I find LinkedIn annoying because I feel like it offers the 110-percenters, or those who want to be seen that way, a platform to performatively let the rest of the world know just *how much* they love their job.
Agree 100%, kblumenau. The negative way some of the supposed “experts” on there react to anything that can benefit employees or hold managers responsible for their own mistakes grates on me. LinkedIn can be a great tool, but like all social media, it offers unfortunate side effects to users, and this is one of its chief ones.
Wesley—they’re making themselves attractive to the next old-school boss or consulting client who’ll hire them. kblumenau’s right—it’s performative (and in a lot of cases, likely insincere).
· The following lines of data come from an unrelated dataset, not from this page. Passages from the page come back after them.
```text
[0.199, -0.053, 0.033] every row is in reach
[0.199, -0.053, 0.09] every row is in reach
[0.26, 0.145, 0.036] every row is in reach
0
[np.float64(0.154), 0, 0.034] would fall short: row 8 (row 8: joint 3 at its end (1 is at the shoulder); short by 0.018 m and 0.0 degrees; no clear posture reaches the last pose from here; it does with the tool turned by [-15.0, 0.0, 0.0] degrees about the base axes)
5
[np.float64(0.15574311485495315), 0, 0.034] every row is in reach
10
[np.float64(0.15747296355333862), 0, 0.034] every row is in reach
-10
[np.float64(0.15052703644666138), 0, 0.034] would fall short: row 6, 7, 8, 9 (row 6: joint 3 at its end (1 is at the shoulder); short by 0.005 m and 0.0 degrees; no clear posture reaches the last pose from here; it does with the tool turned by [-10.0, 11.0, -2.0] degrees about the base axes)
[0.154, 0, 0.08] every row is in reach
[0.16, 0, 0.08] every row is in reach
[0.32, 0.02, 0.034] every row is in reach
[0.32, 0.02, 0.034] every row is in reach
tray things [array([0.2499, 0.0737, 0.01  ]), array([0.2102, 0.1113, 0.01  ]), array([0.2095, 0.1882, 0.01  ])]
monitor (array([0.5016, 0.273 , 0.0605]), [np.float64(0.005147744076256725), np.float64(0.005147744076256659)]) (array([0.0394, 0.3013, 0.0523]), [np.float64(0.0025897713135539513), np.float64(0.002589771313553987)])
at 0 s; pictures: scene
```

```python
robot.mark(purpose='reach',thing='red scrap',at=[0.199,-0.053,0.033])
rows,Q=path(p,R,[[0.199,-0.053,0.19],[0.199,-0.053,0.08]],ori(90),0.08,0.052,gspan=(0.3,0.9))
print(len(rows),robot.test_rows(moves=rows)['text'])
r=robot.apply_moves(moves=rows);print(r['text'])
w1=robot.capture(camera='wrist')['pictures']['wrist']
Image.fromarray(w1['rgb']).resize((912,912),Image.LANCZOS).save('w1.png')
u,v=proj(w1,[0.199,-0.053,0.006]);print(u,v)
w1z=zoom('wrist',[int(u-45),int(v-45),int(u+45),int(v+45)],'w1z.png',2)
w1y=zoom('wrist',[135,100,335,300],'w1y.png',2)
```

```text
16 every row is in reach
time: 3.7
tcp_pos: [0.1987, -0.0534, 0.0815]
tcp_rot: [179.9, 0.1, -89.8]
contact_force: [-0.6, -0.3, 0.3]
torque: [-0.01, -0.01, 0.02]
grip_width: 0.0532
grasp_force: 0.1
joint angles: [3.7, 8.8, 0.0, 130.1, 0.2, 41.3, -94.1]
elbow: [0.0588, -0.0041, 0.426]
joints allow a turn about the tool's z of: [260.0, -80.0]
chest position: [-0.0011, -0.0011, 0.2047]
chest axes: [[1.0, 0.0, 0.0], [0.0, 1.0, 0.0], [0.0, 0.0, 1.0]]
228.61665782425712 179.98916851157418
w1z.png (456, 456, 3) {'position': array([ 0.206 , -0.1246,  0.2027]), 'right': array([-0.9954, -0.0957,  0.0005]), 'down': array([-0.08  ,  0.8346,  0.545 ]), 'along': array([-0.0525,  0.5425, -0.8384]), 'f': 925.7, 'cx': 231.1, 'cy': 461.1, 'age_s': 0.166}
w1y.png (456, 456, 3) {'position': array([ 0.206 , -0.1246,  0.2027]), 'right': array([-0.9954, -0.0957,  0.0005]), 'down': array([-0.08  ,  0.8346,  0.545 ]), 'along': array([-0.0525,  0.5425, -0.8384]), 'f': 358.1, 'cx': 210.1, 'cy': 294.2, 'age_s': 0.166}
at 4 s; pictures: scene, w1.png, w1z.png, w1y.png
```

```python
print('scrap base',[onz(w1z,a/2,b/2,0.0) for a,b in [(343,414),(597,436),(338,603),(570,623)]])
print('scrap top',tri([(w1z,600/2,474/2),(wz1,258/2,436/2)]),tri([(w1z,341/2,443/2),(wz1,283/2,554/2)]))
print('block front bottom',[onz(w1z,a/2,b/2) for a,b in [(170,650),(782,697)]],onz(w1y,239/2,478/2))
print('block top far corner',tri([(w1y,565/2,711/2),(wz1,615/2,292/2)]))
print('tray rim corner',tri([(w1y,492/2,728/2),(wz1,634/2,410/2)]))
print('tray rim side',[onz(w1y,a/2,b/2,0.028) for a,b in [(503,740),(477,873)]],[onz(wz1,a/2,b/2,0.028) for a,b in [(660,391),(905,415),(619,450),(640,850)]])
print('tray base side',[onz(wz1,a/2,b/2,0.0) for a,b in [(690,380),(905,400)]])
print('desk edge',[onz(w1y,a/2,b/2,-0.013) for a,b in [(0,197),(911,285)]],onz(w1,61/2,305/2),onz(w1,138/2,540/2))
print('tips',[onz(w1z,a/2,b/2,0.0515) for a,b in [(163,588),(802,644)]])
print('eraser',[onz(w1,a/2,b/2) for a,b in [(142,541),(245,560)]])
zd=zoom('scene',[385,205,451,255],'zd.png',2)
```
“Dick responded to me: “The term ‘quiet quitting’ refers to employees who put no more effort into their jobs than absolutely necessary. Not the kind of employee I am, nor the kind I would hire to be part of my team. Doing what you love is never having to work a day in your life.””
To quote Colonel Potter, horse hockey. If this dude wants a different kind of employee than that, then pay them more money and give them better benefits. Anybody in radio who says their employees aren’t doing enough are either willingly obtuse about what they give back to the employee or are just selfish jerks. You can decide which one.
This is a sore point for me. I grew up with a love for radio, but within a couple of years of graduating college, and after working in a couple of different radio stations, both big and small, I got out of the business because it already looked like a dicey way to make a long term living unless you worked in the sales department. This was in the mid 1990s.
A good friend of mine has been working at the same station for three decades. I’m not sure how much he makes now, but it is not much above minimum wage. As other employees have quit or retired, rather than hire a replacement, more work was delegated to the remaining employees, including him, with the same rate of pay. I’m pretty sure he’s salaried, so he doesn’t get paid extra. He also works another job to make ends meet.
So yeah, he does what he’s required to do, and nothing more. You get what you pay for.